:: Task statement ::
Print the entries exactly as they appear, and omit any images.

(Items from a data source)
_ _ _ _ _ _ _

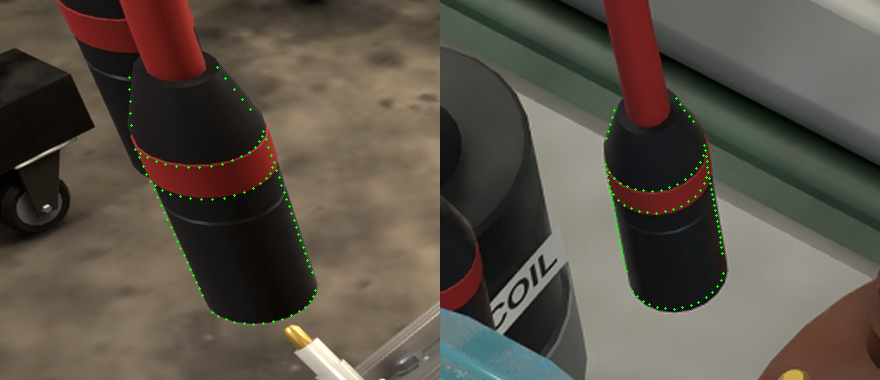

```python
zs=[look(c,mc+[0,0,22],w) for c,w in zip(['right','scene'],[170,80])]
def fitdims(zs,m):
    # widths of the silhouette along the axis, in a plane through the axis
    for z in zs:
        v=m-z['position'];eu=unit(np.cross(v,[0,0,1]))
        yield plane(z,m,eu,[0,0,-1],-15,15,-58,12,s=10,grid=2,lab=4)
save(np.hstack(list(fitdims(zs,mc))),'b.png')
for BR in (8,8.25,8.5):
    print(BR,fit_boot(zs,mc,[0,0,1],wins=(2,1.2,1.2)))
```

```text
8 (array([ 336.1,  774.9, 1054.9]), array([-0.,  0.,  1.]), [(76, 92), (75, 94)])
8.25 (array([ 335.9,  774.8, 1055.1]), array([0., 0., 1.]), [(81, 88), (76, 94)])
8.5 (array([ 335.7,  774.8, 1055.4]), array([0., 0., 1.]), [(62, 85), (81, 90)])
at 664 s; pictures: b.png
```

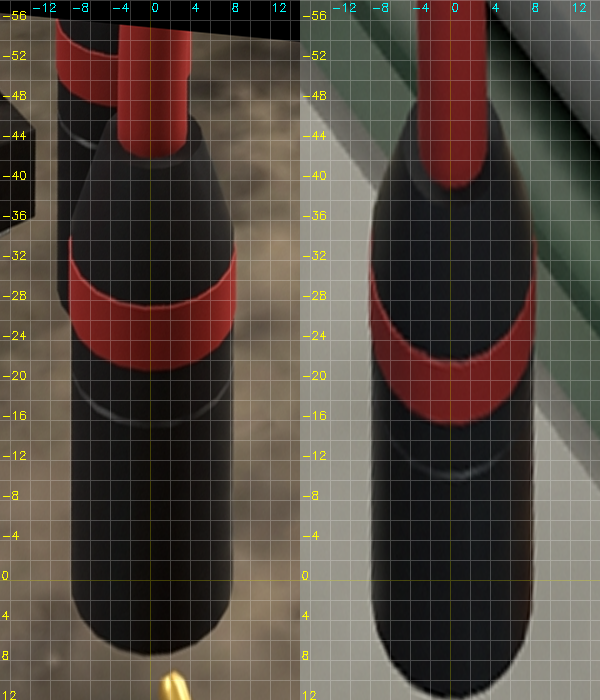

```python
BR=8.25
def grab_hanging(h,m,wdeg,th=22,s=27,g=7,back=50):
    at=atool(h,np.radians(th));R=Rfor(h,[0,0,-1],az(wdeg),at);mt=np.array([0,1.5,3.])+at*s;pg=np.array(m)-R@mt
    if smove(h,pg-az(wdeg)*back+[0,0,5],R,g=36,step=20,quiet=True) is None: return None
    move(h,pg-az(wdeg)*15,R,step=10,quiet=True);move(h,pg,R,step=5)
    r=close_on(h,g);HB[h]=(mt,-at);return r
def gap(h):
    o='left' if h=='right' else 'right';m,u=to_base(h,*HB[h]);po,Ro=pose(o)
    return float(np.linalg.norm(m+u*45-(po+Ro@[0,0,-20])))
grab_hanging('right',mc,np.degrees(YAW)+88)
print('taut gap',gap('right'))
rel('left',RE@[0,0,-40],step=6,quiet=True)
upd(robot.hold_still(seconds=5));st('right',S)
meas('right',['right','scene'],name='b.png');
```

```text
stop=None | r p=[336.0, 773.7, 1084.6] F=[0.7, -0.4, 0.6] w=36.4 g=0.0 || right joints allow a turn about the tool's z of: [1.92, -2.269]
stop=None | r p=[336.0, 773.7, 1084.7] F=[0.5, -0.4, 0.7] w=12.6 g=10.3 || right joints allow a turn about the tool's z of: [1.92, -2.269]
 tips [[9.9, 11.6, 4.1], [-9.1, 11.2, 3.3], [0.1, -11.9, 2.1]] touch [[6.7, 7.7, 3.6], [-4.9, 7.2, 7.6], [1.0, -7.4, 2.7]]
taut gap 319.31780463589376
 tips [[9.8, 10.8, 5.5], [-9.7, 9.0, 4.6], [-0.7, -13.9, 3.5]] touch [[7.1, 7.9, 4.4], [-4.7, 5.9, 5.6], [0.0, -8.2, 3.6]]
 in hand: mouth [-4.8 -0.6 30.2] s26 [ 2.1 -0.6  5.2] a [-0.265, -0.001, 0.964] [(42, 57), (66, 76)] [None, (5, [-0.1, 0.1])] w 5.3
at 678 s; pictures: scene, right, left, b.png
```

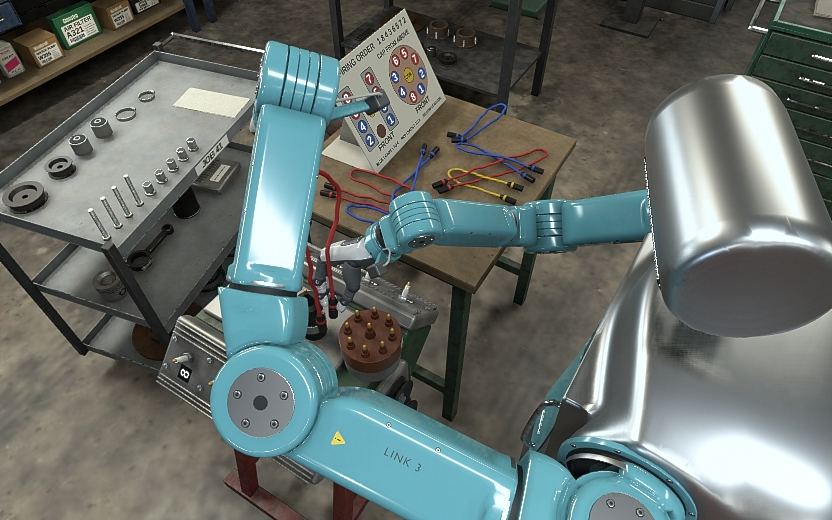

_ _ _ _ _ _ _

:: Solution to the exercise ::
```python
zs=[look(c,mc+[0,0,22],w) for c,w in zip(['right','scene'],[170,80])]
def fitdims(zs,m):
    # widths of the silhouette along the axis, in a plane through the axis
    for z in zs:
        v=m-z['position'];eu=unit(np.cross(v,[0,0,1]))
        yield plane(z,m,eu,[0,0,-1],-15,15,-58,12,s=10,grid=2,lab=4)
save(np.hstack(list(fitdims(zs,mc))),'b.png')
for BR in (8,8.25,8.5):
    print(BR,fit_boot(zs,mc,[0,0,1],wins=(2,1.2,1.2)))
```

```text
8 (array([ 336.1,  774.9, 1054.9]), array([-0.,  0.,  1.]), [(76, 92), (75, 94)])
8.25 (array([ 335.9,  774.8, 1055.1]), array([0., 0., 1.]), [(81, 88), (76, 94)])
8.5 (array([ 335.7,  774.8, 1055.4]), array([0., 0., 1.]), [(62, 85), (81, 90)])
at 664 s; pictures: b.png
```


```python
BR=8.25
def grab_hanging(h,m,wdeg,th=22,s=27,g=7,back=50):
    at=atool(h,np.radians(th));R=Rfor(h,[0,0,-1],az(wdeg),at);mt=np.array([0,1.5,3.])+at*s;pg=np.array(m)-R@mt
    if smove(h,pg-az(wdeg)*back+[0,0,5],R,g=36,step=20,quiet=True) is None: return None
    move(h,pg-az(wdeg)*15,R,step=10,quiet=True);move(h,pg,R,step=5)
    r=close_on(h,g);HB[h]=(mt,-at);return r
def gap(h):
    o='left' if h=='right' else 'right';m,u=to_base(h,*HB[h]);po,Ro=pose(o)
    return float(np.linalg.norm(m+u*45-(po+Ro@[0,0,-20])))
grab_hanging('right',mc,np.degrees(YAW)+88)
print('taut gap',gap('right'))
rel('left',RE@[0,0,-40],step=6,quiet=True)
upd(robot.hold_still(seconds=5));st('right',S)
meas('right',['right','scene'],name='b.png');
```

```text
stop=None | r p=[336.0, 773.7, 1084.6] F=[0.7, -0.4, 0.6] w=36.4 g=0.0 || right joints allow a turn about the tool's z of: [1.92, -2.269]
stop=None | r p=[336.0, 773.7, 1084.7] F=[0.5, -0.4, 0.7] w=12.6 g=10.3 || right joints allow a turn about the tool's z of: [1.92, -2.269]
 tips [[9.9, 11.6, 4.1], [-9.1, 11.2, 3.3], [0.1, -11.9, 2.1]] touch [[6.7, 7.7, 3.6], [-4.9, 7.2, 7.6], [1.0, -7.4, 2.7]]
taut gap 319.31780463589376
 tips [[9.8, 10.8, 5.5], [-9.7, 9.0, 4.6], [-0.7, -13.9, 3.5]] touch [[7.1, 7.9, 4.4], [-4.7, 5.9, 5.6], [0.0, -8.2, 3.6]]
 in hand: mouth [-4.8 -0.6 30.2] s26 [ 2.1 -0.6  5.2] a [-0.265, -0.001, 0.964] [(42, 57), (66, 76)] [None, (5, [-0.1, 0.1])] w 5.3
at 678 s; pictures: scene, right, left, b.png
```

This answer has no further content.